Publication Date

10-25-2022

Journal

Proceedings of the National Academy of Sciences of the United States of America

DOI

10.1073/pnas.2209211119

PMID

36252018

PMCID

PMC9618134

PubMedCentral® Posted Date

10-17-2022

PubMedCentral® Full Text Version

Post-print

Published Open-Access

yes

Keywords

Female, Humans, Breast Neoplasms, Cell Line, Tumor, Estrogen Receptor alpha, GATA3 Transcription Factor, Gene Expression Regulation, Neoplastic, Protein Isoforms, Proto-Oncogene Proteins c-akt, Tamoxifen, 14-3-3 Proteins, 14-3-3τ, estrogen receptor, ERα36, GATA3, 3D tumor spheroid model

Abstract

About one-fourth of recurrent estrogen receptor-positive (ER+) breast cancers lose ER expression, leading to endocrine therapy failure.

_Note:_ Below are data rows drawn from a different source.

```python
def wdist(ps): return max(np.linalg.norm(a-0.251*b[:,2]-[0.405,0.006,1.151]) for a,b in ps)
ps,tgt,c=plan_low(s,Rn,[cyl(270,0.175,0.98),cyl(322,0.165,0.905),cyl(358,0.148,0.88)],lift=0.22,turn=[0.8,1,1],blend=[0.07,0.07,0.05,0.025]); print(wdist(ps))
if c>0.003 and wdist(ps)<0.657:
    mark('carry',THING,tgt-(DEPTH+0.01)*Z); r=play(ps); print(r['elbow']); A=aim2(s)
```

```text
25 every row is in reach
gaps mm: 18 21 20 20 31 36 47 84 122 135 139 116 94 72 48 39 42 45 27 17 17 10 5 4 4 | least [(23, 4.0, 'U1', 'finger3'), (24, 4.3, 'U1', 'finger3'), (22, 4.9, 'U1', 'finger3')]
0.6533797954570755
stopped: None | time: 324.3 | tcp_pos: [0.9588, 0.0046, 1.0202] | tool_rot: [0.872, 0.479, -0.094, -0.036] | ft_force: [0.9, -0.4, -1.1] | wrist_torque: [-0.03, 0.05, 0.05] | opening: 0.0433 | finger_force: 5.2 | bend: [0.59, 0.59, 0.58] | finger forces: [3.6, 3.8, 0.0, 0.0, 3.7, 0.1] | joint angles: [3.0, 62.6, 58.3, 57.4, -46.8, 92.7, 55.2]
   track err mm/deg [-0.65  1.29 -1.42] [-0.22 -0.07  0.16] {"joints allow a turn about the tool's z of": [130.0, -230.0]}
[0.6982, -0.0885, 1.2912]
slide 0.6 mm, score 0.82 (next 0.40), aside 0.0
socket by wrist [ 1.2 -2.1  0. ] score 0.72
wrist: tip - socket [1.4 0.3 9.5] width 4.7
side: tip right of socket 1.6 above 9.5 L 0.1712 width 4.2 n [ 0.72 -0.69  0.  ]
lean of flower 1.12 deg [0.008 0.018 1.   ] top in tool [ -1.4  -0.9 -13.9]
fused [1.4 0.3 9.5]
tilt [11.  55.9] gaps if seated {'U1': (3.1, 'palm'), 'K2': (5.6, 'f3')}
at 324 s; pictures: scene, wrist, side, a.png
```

However, the mechanisms underlying ER loss remain to be fully explored. We now show that 14-3-3τ, up-regulated in ∼60% of breast cancer, drives the conversion of ER+ to ER- and epithelial-to-mesenchymal transition (EMT). We identify ERα36, an isoform of ERα66, as a downstream effector of 14-3-3τ. Overexpression of 14-3-3τ induces ERα36 in xenografts and tumor spheroids. The regulation is further supported by a positive correlation between ERα36 and 14-3-3τ expression in human breast cancers. ERα36 can antagonize ERα66 and inhibit ERα66 expression. Isoform-specific depletion of ERα36 blocks the ER conversion and EMT induced by 14-3-3τ overexpression in tumor spheroids, thus establishing ERα36 as a key mediator in 14-3-3τ-driven ER loss and EMT. ERα36 promoter is repressed by GATA3, which can be phosphorylated by AKT at consensus binding sites for 14-3-3. Upon AKT activation, 14-3-3τ binds phosphorylated GATA3 and facilitates the degradation of GATA3 causing GATA3 to lose transcriptional control over its target genes ERα66 and ERα36. We also demonstrate a role for the collaboration between 14-3-3τ and AKT in ERα36 induction and endocrine therapy resistance by three-dimensional spheroid and tamoxifen treatment models in MCF7 and T47D ER+ breast cancer cells. Thus, the 14-3-3τ-ERα36 regulation provides a previously unrecognized mechanism for ER loss and endocrine therapy failure.